Flows: US natural gas volumes in pipeline samples averaged 70.7 Bcf/d for the week ending Nov. 30, up 1.8% W-o-W.
Storage: Traders expect the EIA to report an 18 Bcf withdrawal for the week ending Nov. 28.
Infrastructure:
Wisconsin is emerging as a hot growth market for natural gas, backed by a burgeoning data center industry. Two major pipeline projects are set to reshape Midwest gas flows to supply increasing demand in the Upper Midwest.
TC Energy’s (TRP) Wisconsin Reliability Project (WRP) on ANR Pipeline and DT Midstream’s (DTM) Guardian 3 expansion of Guardian Pipeline together will add ~680 MMcf/d of deliverability between the Chicago hub and Wisconsin.
WRP expands the ANR mainline by 144 MMcf/d through a combination of pipeline replacement and facility upgrades.

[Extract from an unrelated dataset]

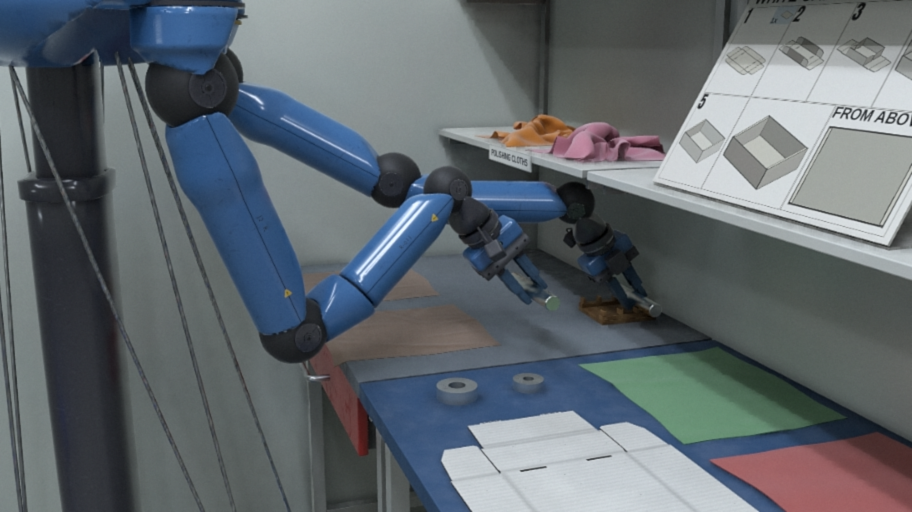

The project replaces 51 miles of pipe with larger steel and installs hybrid electric/gas compressors at the Kewaskum and Weyauwega compressor stations to boost reliability and flexibility. TC Energy started construction in late 2024 and placed the $700MM expansion in service on Nov. 1. The project is backed by 10-year contracts with several utilities and local distribution companies, including North Shore Gas, Wisconsin Electric Power, Wisconsin Public Service Corp., and Wisconsin Power and Light.

DT Midstream also recently upsized its Guardian 3 expansion after receiving strong interest in an open season. DTM awarded around 328 MMcf/d to five shippers following a binding open season in September. Including previous commitments made in July, the total planned expansion reaches ~540 MMcf/d, or a 40% increase of Guardian’s current capacity. The 260-mile Guardian Pipeline already serves major load centers from the Chicago hub into Wisconsin.
The Upper Midwest is a growing focus of data center developers. In the Data Center Demand Tracker, East Daley Analytics is monitoring about 16 GW of announced data center projects across Wisconsin and Illinois from prominent technology companies like Microsoft (MSFT) and Meta (META). These projects, if fully realized, could create up to 1 Bcf/d of additional gas demand. Among the largest data center developments are Microsoft’s Mount Pleasant facility in Wisconsin, with a total load of ~2.7 GW, and Project Cardinal in Illinois at around 2.4 GW.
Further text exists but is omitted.